Gosto de agendas porque me deixa alegre a ideia de que vou poder organizar a minha vida com cores garridas, como se pudesse arrumar tudo no sítio certo sem o frequente olvidar de aniversários, consultas ou a lista de três itens que saí para comprar mas só trouxe um porque entretanto me distraí no corredor das bolachas e dos chocolates.

Gosto de agendas porque gosto de papéis e cadernos e blocos de notas e canetas e agrafos e clips. Gosto de economato.

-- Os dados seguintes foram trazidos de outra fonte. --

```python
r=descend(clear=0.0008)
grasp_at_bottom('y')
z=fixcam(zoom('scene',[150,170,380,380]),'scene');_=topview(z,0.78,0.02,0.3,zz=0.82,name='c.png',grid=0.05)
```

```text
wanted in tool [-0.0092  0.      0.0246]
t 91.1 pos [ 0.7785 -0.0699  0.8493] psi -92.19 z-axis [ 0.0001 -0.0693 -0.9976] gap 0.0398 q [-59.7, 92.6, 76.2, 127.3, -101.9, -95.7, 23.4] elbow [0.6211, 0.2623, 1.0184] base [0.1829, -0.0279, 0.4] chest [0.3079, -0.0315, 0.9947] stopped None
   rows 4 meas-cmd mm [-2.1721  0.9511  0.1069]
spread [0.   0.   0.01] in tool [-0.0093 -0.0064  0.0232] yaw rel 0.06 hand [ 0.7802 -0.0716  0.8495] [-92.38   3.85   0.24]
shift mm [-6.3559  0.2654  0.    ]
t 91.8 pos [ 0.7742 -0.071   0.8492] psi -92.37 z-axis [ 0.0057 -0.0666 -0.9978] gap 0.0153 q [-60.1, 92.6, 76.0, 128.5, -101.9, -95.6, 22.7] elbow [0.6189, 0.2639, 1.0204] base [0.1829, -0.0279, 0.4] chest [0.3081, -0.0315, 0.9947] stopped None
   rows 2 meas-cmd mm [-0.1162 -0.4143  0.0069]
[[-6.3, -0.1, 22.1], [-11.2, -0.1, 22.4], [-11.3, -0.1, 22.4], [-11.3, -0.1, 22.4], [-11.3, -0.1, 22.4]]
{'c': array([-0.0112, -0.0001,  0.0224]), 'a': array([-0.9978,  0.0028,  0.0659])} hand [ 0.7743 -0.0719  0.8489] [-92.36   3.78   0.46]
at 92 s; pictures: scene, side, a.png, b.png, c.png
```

Gosto de terminar o ano com a agenda nova pronta, com as primeiras anotações e aquilo que tenho de fazer em janeiro, só que depois há dias que ficam em branco e isso aflige-me. Sinto que devia estar toda escrita, mas preencher o comum, o corriqueiro, as tarefas costumeiras do dia a dia parece-me uma coisa sem jeito nenhum. Não vou apontar que tenho de fazer o jantar ou de lavar a loiça ou de passar a roupa. Isso trata-se não em dias específicos, mas quando faz falta. Não tenho consultas ou reuniões na escola todas as semanas (graças aos santos, todos que eu não faço diferenças). Não tenho compromissos pessoais que mereçam registo todos os dias. E as obrigações profissionais ficam no Outlook do trabalho, para me entrarem olhos adentro com pop-ups. Então ponho-me a olhar para a agenda e impaciento-me com aquelas linhas todas por preencher, como se naquele dia a vida fosse vazia. A única coisa a registar é: mais-do-mesmo. Uma pessoa nunca sabe quando é que dá a bufa mestre e depois gasta assim dias, como se não servissem para nada, é mal empregue.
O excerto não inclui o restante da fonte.